I am a descendent from an Alexandrian family, which had to leave Egypt in the 1950s as well. The reactions of those, who do not know, what Egypt and particularly Alexandria was like prior to that time, is something I have encountered again and again during my life time. I was born only 4 years after my parents exodus. Unfortunately, they were unable to settle, and so we moved around the world. I guess my father was always trying to find his “lost paradise”. With the years, the stories of Egypt faded and so did my father’s esprit.
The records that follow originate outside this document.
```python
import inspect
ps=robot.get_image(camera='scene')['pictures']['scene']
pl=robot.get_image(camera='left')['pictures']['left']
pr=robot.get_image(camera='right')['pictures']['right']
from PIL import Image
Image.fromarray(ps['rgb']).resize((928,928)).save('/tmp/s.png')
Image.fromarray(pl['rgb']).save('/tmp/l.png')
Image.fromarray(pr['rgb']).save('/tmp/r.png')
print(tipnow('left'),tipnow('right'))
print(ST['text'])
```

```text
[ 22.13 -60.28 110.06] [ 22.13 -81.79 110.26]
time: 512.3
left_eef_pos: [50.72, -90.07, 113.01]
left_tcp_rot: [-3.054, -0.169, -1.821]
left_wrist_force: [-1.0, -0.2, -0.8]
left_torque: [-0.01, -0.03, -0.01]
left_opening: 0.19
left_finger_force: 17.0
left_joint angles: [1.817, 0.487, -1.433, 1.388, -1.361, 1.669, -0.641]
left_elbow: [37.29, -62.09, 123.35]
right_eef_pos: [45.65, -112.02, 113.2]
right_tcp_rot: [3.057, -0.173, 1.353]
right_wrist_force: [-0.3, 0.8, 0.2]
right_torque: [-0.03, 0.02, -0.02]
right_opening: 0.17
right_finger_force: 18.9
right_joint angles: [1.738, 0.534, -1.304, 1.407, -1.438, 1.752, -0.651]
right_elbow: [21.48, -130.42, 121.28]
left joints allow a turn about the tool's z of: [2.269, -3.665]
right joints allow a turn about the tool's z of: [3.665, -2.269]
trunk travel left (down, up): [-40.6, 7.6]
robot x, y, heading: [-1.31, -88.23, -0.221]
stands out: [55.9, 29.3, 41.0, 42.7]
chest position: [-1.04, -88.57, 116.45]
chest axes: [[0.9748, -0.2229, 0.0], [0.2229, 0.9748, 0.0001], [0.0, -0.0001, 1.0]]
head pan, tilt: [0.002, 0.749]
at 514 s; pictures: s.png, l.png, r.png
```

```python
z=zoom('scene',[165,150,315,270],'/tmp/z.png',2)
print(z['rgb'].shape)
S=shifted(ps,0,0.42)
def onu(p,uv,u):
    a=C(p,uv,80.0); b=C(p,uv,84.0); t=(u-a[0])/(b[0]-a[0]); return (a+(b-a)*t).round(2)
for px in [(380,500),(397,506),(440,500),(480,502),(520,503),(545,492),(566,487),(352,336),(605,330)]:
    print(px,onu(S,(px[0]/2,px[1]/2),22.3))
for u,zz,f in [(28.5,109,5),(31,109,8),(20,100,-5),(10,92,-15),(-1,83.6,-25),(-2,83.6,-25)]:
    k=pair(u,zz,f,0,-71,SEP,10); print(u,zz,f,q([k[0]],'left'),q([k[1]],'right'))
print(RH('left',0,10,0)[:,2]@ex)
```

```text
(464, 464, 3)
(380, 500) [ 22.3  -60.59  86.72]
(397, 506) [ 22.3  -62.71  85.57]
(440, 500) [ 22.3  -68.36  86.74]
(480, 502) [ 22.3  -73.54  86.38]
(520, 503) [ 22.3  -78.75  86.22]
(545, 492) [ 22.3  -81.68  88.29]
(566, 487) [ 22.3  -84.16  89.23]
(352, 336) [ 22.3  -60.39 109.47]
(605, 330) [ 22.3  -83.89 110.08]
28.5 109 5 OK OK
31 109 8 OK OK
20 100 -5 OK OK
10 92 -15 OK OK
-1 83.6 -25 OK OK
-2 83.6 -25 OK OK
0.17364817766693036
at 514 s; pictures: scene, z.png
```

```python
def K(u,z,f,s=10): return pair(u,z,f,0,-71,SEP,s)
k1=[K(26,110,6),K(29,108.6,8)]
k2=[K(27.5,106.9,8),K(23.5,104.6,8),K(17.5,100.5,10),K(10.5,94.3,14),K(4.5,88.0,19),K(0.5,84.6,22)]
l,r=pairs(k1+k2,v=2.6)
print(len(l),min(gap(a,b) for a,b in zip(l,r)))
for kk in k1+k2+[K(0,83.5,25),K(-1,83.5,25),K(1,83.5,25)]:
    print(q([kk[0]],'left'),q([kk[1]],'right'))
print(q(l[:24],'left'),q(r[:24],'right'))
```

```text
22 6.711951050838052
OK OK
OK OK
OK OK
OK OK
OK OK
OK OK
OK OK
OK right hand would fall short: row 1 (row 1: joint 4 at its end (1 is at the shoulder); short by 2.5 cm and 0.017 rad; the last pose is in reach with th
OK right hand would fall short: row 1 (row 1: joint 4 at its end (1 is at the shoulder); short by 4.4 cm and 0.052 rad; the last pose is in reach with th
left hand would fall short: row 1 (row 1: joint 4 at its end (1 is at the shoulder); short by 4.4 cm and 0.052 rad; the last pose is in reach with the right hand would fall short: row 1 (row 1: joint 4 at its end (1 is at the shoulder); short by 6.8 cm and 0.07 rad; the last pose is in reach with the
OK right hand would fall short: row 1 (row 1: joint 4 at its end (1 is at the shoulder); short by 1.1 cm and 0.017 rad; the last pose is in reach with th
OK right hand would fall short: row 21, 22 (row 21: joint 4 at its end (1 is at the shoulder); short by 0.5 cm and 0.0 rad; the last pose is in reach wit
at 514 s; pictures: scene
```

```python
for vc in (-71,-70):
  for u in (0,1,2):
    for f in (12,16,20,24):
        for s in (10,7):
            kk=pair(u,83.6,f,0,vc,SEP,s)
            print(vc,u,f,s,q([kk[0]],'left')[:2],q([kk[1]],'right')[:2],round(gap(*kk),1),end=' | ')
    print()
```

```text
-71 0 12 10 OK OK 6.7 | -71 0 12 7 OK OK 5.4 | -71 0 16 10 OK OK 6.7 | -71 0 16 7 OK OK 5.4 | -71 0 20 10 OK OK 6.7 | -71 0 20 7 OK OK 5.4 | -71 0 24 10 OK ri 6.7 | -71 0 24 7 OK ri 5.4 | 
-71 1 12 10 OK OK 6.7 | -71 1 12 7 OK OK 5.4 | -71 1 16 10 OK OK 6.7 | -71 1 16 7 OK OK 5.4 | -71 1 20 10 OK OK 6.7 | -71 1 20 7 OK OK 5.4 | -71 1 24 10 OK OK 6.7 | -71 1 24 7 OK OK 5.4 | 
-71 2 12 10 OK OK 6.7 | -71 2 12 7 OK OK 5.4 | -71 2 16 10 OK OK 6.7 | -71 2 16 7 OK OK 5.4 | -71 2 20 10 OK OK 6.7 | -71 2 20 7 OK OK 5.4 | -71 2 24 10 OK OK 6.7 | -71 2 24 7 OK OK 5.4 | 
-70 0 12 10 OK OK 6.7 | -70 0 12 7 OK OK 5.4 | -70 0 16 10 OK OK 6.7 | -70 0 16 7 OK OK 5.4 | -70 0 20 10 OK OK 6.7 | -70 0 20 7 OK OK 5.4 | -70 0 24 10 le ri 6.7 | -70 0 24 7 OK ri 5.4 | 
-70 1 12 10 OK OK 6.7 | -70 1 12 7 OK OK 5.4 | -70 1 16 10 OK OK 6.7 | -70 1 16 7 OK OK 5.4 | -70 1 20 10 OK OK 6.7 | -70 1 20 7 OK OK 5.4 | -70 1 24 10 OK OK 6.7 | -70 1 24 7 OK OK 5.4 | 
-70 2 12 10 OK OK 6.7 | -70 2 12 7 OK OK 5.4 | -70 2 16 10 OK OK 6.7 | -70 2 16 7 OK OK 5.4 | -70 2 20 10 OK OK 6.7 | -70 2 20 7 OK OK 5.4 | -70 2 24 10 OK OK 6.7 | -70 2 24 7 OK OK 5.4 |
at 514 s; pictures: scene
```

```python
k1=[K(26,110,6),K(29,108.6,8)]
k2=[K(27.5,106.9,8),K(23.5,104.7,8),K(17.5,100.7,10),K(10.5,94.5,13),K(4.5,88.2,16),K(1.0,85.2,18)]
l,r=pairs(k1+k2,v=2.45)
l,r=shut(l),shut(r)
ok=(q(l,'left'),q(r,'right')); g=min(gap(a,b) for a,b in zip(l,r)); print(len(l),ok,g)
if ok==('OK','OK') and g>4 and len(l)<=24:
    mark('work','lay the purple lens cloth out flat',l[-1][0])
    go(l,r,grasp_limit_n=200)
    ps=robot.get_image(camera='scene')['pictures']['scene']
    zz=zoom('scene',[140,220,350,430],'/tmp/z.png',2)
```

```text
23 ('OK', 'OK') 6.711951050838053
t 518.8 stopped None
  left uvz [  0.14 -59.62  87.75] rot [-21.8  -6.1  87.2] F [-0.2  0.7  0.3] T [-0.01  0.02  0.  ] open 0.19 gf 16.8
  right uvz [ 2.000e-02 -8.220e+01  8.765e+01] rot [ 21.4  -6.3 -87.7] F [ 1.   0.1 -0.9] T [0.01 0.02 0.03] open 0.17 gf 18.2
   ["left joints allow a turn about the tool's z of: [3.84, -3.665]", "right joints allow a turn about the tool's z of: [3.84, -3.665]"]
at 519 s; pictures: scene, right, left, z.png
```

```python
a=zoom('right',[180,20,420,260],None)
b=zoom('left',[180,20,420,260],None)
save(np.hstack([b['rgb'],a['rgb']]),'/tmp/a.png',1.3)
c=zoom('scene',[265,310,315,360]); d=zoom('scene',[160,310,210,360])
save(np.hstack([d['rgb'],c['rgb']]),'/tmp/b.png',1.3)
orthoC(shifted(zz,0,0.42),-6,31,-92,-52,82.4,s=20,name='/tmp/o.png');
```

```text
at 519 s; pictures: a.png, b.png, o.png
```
Being a typical European family from Alexandria we have an enormous cultural background, Maltese, Italian, English, French, ashkenazi and sephardic Jews and a wee bit of Austria-Habsburg. Most part of the Maltese and Italian family members ended up in Australia and Britain. Some landed in France. Those without passports or nationalities (this happened a lot after more than 80 years in Egypt) ended up in South America or one of the few countries willing to take Sans Papiers. I can identify with the language “chaos”. My parents were issued German passports in the mid-1950s without speaking the language or even living there. My first three languages were English, Italian (the family language) and French. I learned German in a German primary school, when we “returned” to Germany after spending a few years in Asia. We didn’t stay for long however. I don’t know the reason for our German passports, the only German connection goes back to the 1700’s. And I never felt Germany was my home (hair, eye and skin colour a bit too dark LOL). I wish there was some kind of association for us, the “left overs”.
Cheers Barbara
PS. There’s a visiting card of a Mr. and Mrs. Jean Camenzuli in the papers my parents left behind. Any relation to you, by any chance? The couple seems to have attended my parent’s wedding in 1950 in Alexandria. We are related to the Borgs, Scerris, Mallamos, Mifsuds, Gaucis, Podestas, Portellis, Soratis to name a few.
Hi Barbara
Thanks so much for your comment. My mother thinks Jean Camenzuli is her uncle John, who moved to Australia.
Is your family name Ezigia?
I had no idea that some of the community ended in South America. It’s extraordinary that your family were issued German passports – so random!